I present in more details the inference method considered in Section 5.2 for the DD estimator, which is based on Ferman and Pinto (2019).

One of the most common inference methods used in DD applications is the cluster-robust variance estimator. These inference methods does not work well when there is only one treated group. The inference method proposed by Conley and Taber (2011) works well when there is only one treated group but does not allow for heteroskedasticity in the municipality × time aggregated model. The assumption that homoskedasticity can be a restrictive assumption. For example, if there is variation in the number of observations in each municipality × time cell, then the municipality × time DD aggregate model should be inherently heteroskedastic. These methods would tend to (under-) overreject the null hypothesis when the number of observations in the treated groups is (large) small relative to the number of observations in the control groups.

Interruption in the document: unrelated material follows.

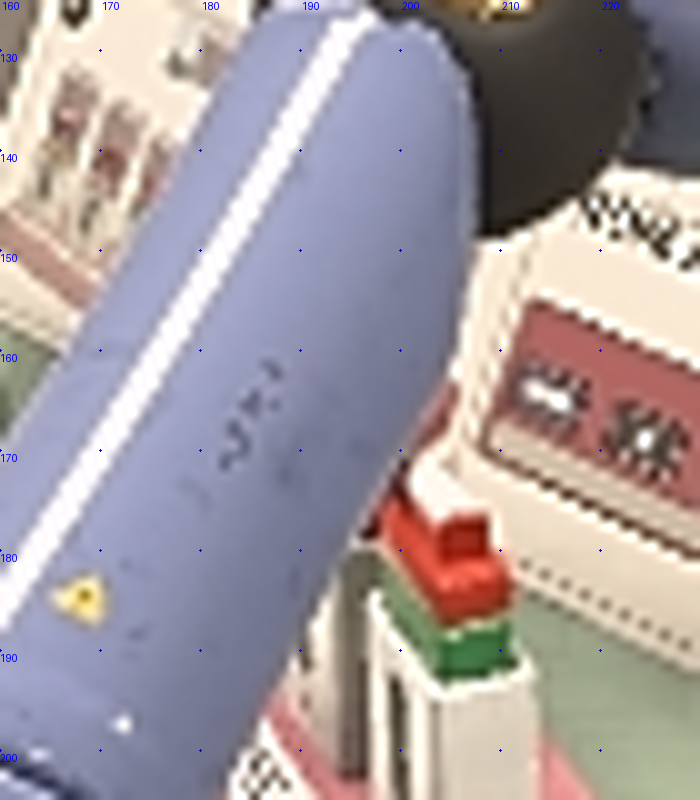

Ferman and Pinto’s (2019) model is similar to the inference method proposed Conley and Taber (2011), but allowing for heteroskedasticity. More specifically, allowing for heteroskedasticity that arises from the fact that different municipalities have different population sizes, and therefore municipality × time aggregates will have lower variance when a municipality has a larger population.

Assumptions would be satisfied when heteroskedasticity arises from variation in the number of observations per group. Under this assumption, the authors can rescale the pre-post difference in average residuals of the control groups using the estimated heteroskedasticity structure, so that they become informative about the distribution of the pre-post difference in average errors of the treated groups. By focusing on this linear combination of the errors, they circumvent the need to impose strong assumptions and specify a structure for the intragroup × time and serial correlations.

They show that a cluster residual bootstrap with this heteroskedasticity correction provides asymptotically valid hypothesis testing when the number of control groups goes to infinity, even when there is only one treated group. Their Monte Carlo (MC) simulations and simulations with real data sets suggest that their method provides reliable hypothesis testing when there are around 25 groups in total (1 treated and 24 controls). No heteroskedasticity- robust inference method in DD performs well with one treated group. Therefore, although 35 their method is not robust to any form of unknown heteroskedasticity, it provides an important improvement relative to existing methods.